Friday, October 07, 2005

Reminisce

I LOVE to reminisce, and because of that, it is my biggest downfall; or gift. Not really sure. I've been listening to some music tonight, and drinking a couple of drinks to go along with it and have been thinking. I really do miss somebody. I won't name names cause that is not right, but it starts with an E. I know we had hard times, but there was also good times. I know the bad as much as the good and lately I've been reminiscing so much of a place called; well what can we say without giving it away. It starts with a V and is north of us. I just keep thinking about our time there and can't get it out of my head. I so much want to go there again. Its crazy. I want to go there so bad. UGH...

Everyday I think of something that reminds me of her and it starting to make me crazy. If not for a second or a fleeting moment, it is still there. So many memories and so many times an so many moments that its driving me crazy. I do hope she is happy though; she deserves that the most. She deserves the best, and I really hope she will find that. =( Can't help but be a little sad there, but she does deserve the best.

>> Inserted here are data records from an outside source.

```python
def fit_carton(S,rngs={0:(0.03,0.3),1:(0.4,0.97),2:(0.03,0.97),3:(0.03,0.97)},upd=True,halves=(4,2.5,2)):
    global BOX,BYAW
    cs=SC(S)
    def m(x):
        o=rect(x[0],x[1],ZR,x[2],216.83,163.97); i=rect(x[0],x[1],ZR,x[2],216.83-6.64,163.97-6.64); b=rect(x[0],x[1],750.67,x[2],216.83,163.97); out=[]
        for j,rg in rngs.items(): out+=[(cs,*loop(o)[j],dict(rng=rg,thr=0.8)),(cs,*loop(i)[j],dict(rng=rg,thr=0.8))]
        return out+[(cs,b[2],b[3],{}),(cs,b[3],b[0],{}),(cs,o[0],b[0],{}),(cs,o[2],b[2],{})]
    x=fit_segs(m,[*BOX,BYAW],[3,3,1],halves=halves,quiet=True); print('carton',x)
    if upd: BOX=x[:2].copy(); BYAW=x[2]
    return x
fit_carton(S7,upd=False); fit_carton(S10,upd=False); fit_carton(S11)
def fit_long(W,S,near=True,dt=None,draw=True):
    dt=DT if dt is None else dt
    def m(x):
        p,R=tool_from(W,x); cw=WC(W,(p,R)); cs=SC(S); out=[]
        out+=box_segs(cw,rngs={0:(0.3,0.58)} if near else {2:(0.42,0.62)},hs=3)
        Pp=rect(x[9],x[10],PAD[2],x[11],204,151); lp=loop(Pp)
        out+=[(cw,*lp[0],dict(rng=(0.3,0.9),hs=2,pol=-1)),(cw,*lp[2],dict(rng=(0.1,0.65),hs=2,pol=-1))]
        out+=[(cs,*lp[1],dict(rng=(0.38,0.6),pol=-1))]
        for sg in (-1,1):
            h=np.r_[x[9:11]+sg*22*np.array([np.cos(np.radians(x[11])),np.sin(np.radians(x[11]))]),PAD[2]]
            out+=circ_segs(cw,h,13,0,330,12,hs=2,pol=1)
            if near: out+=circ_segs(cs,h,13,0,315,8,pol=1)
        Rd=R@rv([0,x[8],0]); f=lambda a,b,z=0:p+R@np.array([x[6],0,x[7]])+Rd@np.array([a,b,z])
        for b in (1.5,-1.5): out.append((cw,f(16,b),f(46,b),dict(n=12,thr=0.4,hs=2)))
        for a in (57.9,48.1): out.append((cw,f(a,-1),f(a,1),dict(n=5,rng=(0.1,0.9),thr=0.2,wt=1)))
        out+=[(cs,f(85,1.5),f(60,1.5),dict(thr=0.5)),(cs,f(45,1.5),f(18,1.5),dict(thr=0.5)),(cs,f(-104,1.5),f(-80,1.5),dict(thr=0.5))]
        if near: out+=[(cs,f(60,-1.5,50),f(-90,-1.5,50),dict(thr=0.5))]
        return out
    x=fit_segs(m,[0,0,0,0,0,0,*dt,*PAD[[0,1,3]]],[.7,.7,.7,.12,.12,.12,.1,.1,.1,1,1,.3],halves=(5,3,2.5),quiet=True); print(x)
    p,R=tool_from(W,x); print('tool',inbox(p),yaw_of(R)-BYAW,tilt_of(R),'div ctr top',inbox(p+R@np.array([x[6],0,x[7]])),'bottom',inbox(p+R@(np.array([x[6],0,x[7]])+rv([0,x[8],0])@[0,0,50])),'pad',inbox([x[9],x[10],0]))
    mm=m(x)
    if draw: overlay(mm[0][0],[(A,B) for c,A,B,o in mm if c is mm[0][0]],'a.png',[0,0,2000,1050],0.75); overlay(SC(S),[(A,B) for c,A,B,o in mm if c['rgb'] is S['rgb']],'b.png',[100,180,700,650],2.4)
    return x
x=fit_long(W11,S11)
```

Oh maybe its the booze and all but I just feel so sentimental tonight. UGGGGGHHHH. Cest la vie. This post along with so many will go through a digital abyss of useless information. Someone someday will read this or maybe not. Though its ironic and I've said it before, the only person I want to read this even though I blast this to the world, will probably never see it. LOL I"m and idiot. LOL or maybe a little buzzed. But its all true. It is. Miss ya.